The motion of magnetic domain walls in ferromagnetic material produces acoustic emission, named ``MAE``, through magnetoelastic coupling between spin motion in domain wall and internal lattice strain. The rms value and the waveform of MAE of 3% Si-Fe and mild steel have been measured in each cold-rolled and annealed condition with various frequency and intensity of magnetic field. The magnetization was alternated by solenoid and the maximum frequency and intensity of magnetic field was 70Hz and 30 Oe respectively.
A resonant type AE transducer, having 175KHz nominal center frequency was used with a band pass filter (125KHz-250KHz) and the total amplification was 80dB. It was found that the intensity of MAE signal was active at nearby coercive force and the rms value increases linearly with the increase of magnetizing frequency or magnetic field intensity. These results indicated that the MAE is caused by mainly domain wall displacement rather than rotation in magnetizing process and the intensity of MAE increases with the increase of domain wall velocity. The MAE of annealed state shows a higher response than cold-rolled state. The effects of rolling texture on MAE have been investigated in annealed 3% Si-Fe with the angle to the rolling direction.

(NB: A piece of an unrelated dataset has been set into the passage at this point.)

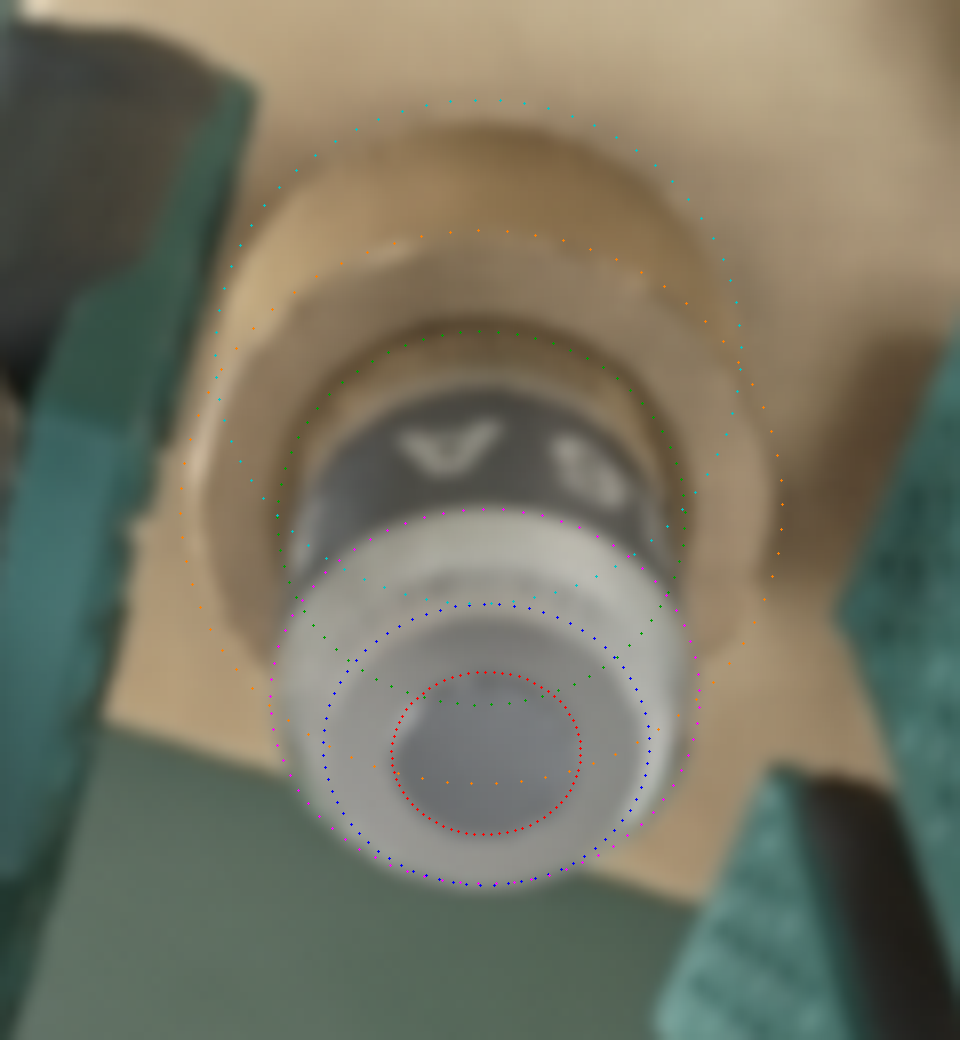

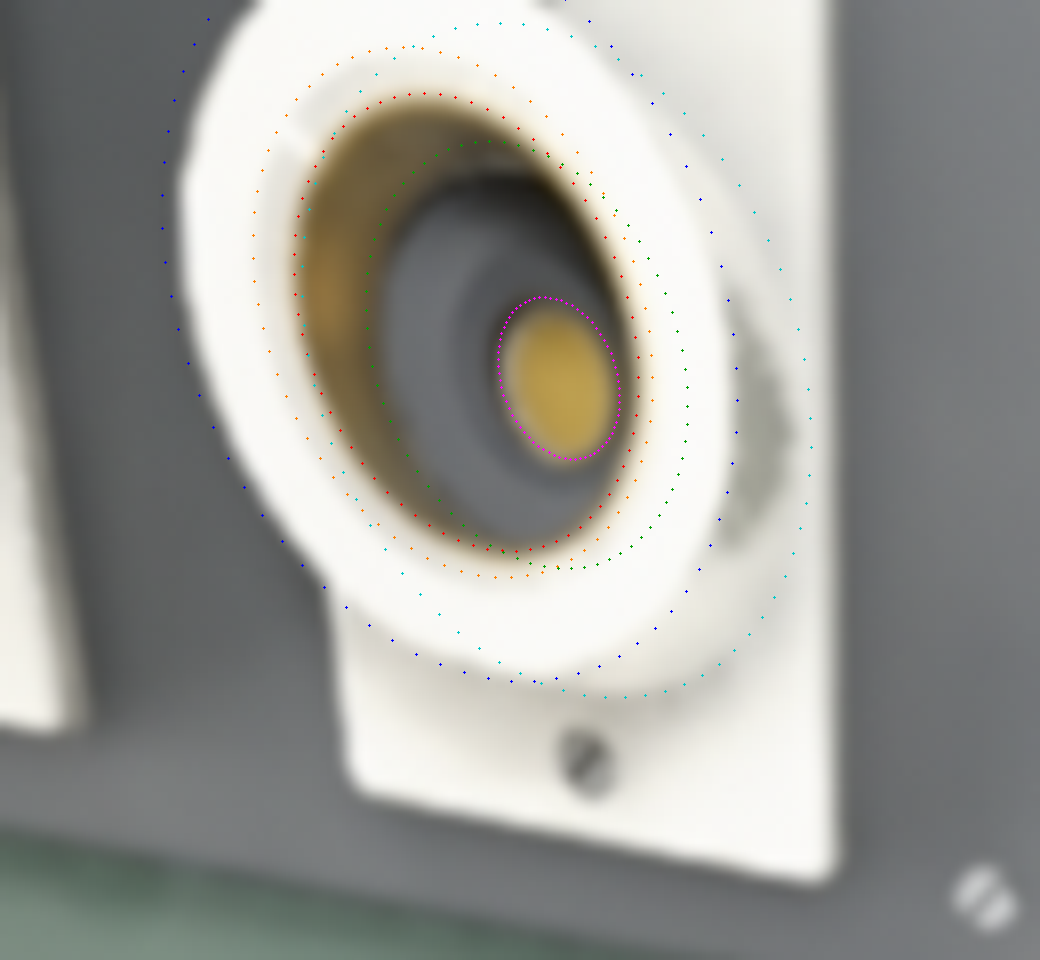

Also the effects of plastic deformation produced by tensile stress on MAE have been investigated in annealed mild steel. It was found that the rms value of MAE decreases with plastic deformation gradually, and then increase slightly at fracture. Compared these behaviors of MAE with the conventional magnetic properties obtained by hysteresis loop measurements in each case, the intensity of MAE increases with the saturation induction and decreases with the coersive force. As a result, it seems that the amount of prior cold work, the difference in heat treatment, and the presence of rolling texture can be determined by monitoring this MAE phenomenon in ferromagnetic materials.